I dati dell’Organizzazione Mondiale della Sanità parlano chiaro: l’ansia nella nostra società cresce a ritmi veloci. Per alcuni è la “malattia della modernità”. Già Freud, del resto, parlava di un Disagio della civiltà. Da allora molta acqua è passata sotto i ponti. L’ansia ha cambiato pelle. Non ha più a che fare, come per il padre della psicoanalisi, con le angosce che precedettero la seconda guerra mondiale. Nelle forme del disorientamento radicale, della paura di rimanere indietro, della perdita di legami affettivi e lavorativi, l’ansia è divenuta la cifra stessa della contemporaneità. Ma c’è qualcosa di più. Al di là della psicopatologia, l’ansia (e il panico, in particolare) è una situazione limite. Un incontro con il limite. D’improvviso ci sentiamo schiacciati, soffocati. Magari in un tunnel, in un autobus pieno o in mezzo alla folla. L’orizzonte − quella esperienza radicalmente umana che chiamiamo “orizzonte” − si restringe drammaticamente. Siamo sopraffatti da un’improvvisa e assurda paura della paura, da una sensazione di frammentazione, di dissoluzione, di morte. È l’incontro con il nulla. Un nulla senza nome che ci getta nella più cupa e ingiustificata disperazione. Perché ingiustificata? Perché nulla giustifica il panico. Infatti, il panico è causato dal nulla.
Sia chiaro, le conquiste mediche di oggi ci fanno ben sperare. Ma il panico non riguarda solo i pazienti. Riguarda tutti. Perché tutti siamo esposti al panico.
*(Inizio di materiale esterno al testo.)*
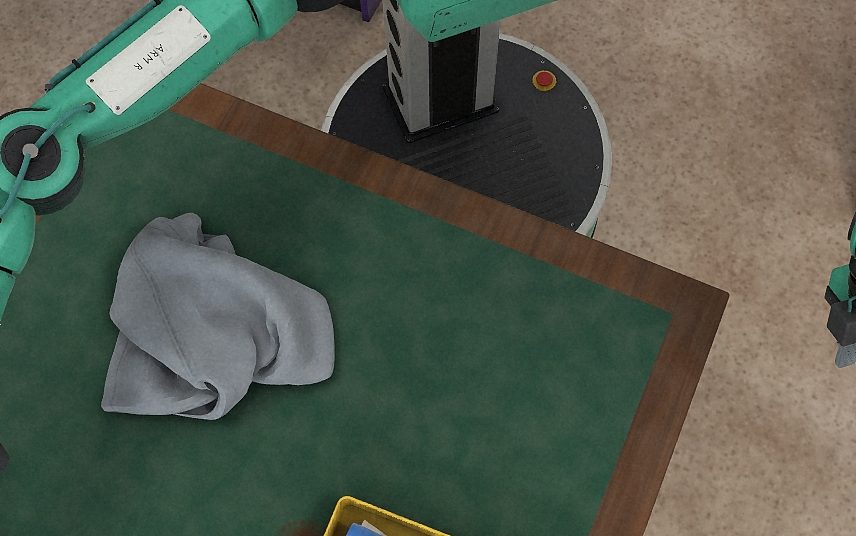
Eppure, a dispetto di quanto si potrebbe credere, le esperienze del panico possono aiutarci a chiarire parti oscure della nostra vita. Non è un paradosso. Il panico è la nostra lotta contro Pan (da cui lo stesso termine deriva), figura mitologica terrifica e vitale che non ha mai accettato le restrizioni moralistico-razionali di una cultura moderna che ha dimenticato le proprie origini. Pan non è morto, come molti credono. È solo addormentato, pronto a risvegliarsi ogni volta che la natura e l’istinto vengono repressi.
Non bisogna farsi illusioni: il panico è costantemente presente nella nostra vita. Tutti dobbiamo farci i conti. Ritorna ogni volta che ci nascondiamo dietro il paravento di un agognato equilibrio. Ma la vita non è mai equilibrio. È piuttosto movimento, incognita, azzardo, opportunità. La paura e il rischio di vivere non sono croci da sopportare. Sono spiacevoli sensazioni che ci spingono verso la conoscenza. Chi guarda negli occhi la paura si eleva al di sopra della propria condizione. Naturalmente vi è un prezzo da pagare. Come tutte le cose importanti della vita. L’esperienza del panico non deve essere una sterile costrizione. Ma qualcosa che ci aiuti a dar vita a nuove versioni di noi stessi, per capire la nostra identità e, se possibile, reinventarci. Certo, è curioso e al tempo stesso intrigante che per capire noi stessi dobbiamo reinventarci. Ma questa è un’altra storia.